America’s slow modernization of its legacy copper telephone system to fiber reflects the prolonged transition from an analog-based socio economy to a digital one in the 21st century. Related to this is that many Americans do not utilize ICT to allow their “full participation in the society and economy of the United States” according the Infrastructure Investment and Jobs Act (IIJA) of 2021.

At the close of the 20th century, the Telecommunications Act of 1996 foresaw the digitization of the telecommunications as the mass market Internet was taking off and some regional telephone companies filed plans with state regulators to offer two way video over fiber. But because the Internet as a means of communication was new, its drafters believed market competition would bring about reliable and affordable Internet connectivity as well as Internet-enabled devices and applications and online content.

The market competition will float all boats theory failed to reflect reality relative to Internet connectivity. A quarter century after the law was enacted, millions of Americans lack reliable and affordable connectivity, creating a “digital inclusion” challenge as it is described in the IIJA. Instead, market forces led to market segmentation, leaving lots of locations unconnected. The reason is making those connections isn’t that different from other utilities. Like voice telephone service, those copper cables that delivered it every home and business voice telephone service function as a natural terminating monopoly that doesn’t operate as a competitive market due to high cost barriers to competitor entry and first mover advantage.

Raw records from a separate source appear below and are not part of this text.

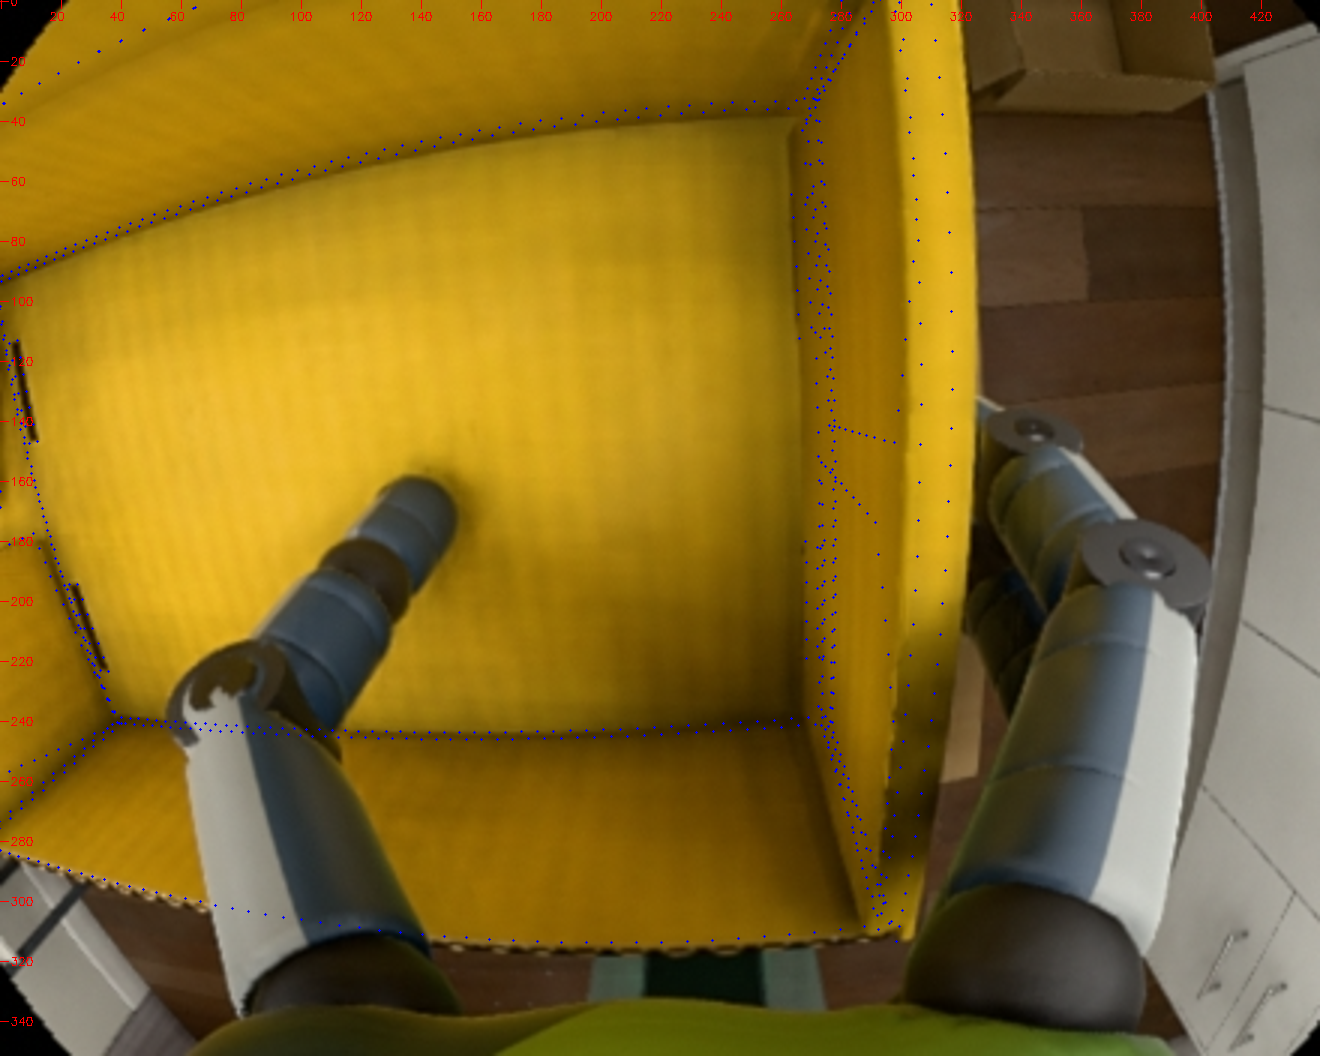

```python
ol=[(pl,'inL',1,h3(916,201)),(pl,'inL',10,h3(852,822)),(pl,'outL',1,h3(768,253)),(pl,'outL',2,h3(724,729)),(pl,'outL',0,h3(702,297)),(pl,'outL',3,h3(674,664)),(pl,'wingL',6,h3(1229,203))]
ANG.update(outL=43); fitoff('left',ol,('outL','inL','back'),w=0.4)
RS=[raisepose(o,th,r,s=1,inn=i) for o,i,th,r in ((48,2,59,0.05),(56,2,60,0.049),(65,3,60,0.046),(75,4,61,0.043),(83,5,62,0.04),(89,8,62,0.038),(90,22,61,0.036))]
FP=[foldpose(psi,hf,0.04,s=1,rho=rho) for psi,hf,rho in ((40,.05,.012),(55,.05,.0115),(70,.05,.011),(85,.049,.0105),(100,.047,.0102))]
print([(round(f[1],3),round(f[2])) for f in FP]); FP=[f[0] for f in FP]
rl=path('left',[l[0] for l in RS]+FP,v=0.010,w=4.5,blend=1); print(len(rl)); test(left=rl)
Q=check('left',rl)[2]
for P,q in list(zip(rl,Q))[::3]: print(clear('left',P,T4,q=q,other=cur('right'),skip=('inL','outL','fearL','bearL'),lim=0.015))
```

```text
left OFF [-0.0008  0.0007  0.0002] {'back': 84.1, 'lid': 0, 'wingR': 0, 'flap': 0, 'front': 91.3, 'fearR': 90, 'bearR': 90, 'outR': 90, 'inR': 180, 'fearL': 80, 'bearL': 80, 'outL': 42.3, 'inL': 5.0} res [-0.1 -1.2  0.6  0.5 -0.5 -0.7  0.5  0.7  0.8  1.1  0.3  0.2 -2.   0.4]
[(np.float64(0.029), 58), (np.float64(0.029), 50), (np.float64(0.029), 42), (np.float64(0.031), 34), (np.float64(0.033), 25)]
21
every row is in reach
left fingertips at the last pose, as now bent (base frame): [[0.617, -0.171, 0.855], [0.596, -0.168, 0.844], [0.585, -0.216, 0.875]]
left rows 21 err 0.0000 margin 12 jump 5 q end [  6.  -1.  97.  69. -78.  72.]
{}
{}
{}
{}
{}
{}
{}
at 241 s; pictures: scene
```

That fundamental flaw in the 1996 Telecom Act left the nation further behind than where it should be for deployment of robust digital infrastructure with the old analog copper twisted pair telephone connections replaced with fiber reaching most every doorstep by 2010 at the latest. Over the interim, substandard and less reliable substitutes were employed such as Digital Subscriber Line (DSL) over copper and fixed and mobile wireless and satellite technology.

The IIJA while nominally an infrastructure measure that allocates federal dollars to states to build out advanced telecommunications infrastructure, like the 1996 Telecom Act, it doesn’t affirmatively  specify fiber to the premises (FTTP) infrastructure. However, the National Telecommunications and Information Administration (NTIA), charged with administrating the federal funds to the states, states a clear preference for FTTP. In that regard, public policy is slowly advancing into the digital age.